By Ed Maltby
It has been pointed out that in the run-up to the voter registration cut-off point, Labour went all-out to increase voter registration (with great success). But the Tories did nothing at all. Their campaign kept voter registration rules and the deadline quiet. Previously, of course, they have made voter registration harder, knocking many people off the electoral roll.
The blunt factual reasons for this are plain: people who are less likely to be registered, by virtue of having recently become citizens, recently turned 18, recently changed address; people who rent, who move around; people who are poor and do not own their homes; people who are young – those people tend to vote Labour. Older, richer, more-established people tend more to vote Tory.
But how do activists understand and explain this, to themselves? For Labour activists, at least, for socialists, it is quite straightforward. We think of our project as being about providing a voice for the silenced, being tribunes of the oppressed – that nation of the downtrodden whose foremost part is the organised working class, and the young who haven’t yes made their peace with the wrongs of the world. So if our voter base relies on the less well-off and the young, then that makes sense to us. It’s our vocation to mobilise those people and raise their voices, because we have a worked-out understanding of why they are the agents of the changes we want.
If you are a Tory activist and you are keeping quiet about voter registration as a matter of policy – and it will be a matter of policy, because the facts I’ve stated above are no secret – you’d have to explain that policy to yourself and feel it to be just. Through what justification might you feel it to be right? You’d have to be sat there in a meeting or at your computer going, “Yeah, keeping new voter registrations down is the best thing to do for the country.”

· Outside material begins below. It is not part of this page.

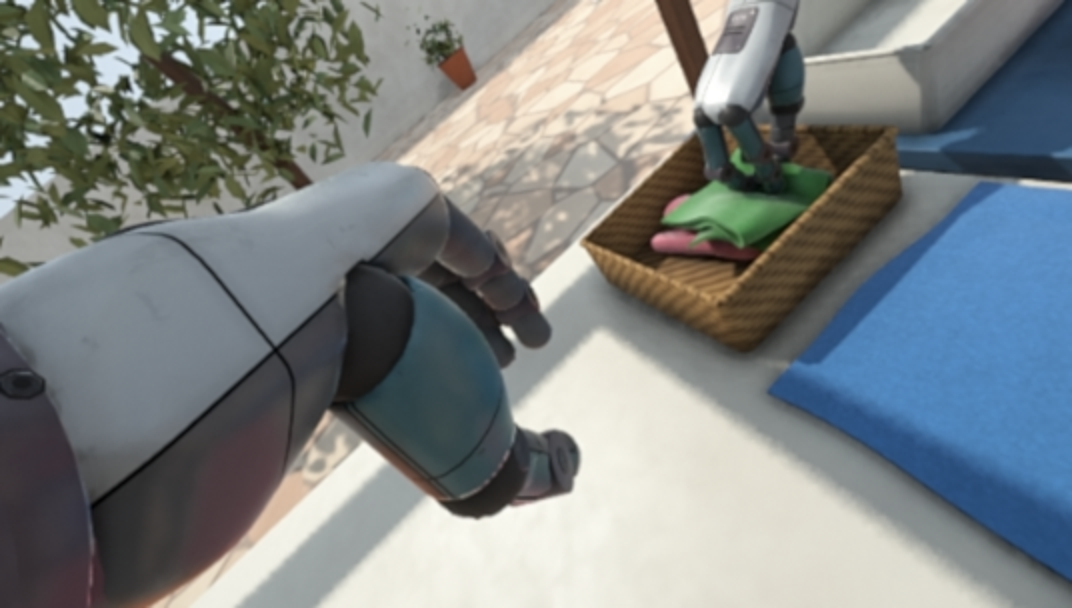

The only justification I can think of is the traditional argument against mass suffrage: that government is a specialised activity and only people with a certain amount of comfort and leisure and/or “a stake in the nation” (i.e. land or capital) are responsible and wise enough to take part in it. Anyone else, who toils or doesn’t own anything, or moves around, or is young, shouldn’t be let into the business of politics because they’d only fuck it up for the grown-ups.
It’s not news that Tory politics relies – at some level – on this idea. But I find it interesting to reflect that in order for the Tories to have a policy of not campaigning for mass registrations, lots of their fairly-junior activists would have to think a version of this argument pretty consciously, and feel it to be a justification of what they’re doing.
Anyway, here is the argument being put by Cromwell’s general Henry Ireton, who was a participant in the Putney debates during the English Civil War, on the side of parliament but an oligarchical parliament that only landowners could vote for:
“Men may justly have by birthright, by their very being born in England, that we should not seclude them out of England, that we should not refuse to give them air and place and ground, and the freedom of the highways and other things, to live amongst us… That I think is due to a man by birth. But that by a man’s being born here he shall have a share in that power that shall dispose of the lands here, and of all things here, I do not think it a sufficient ground.”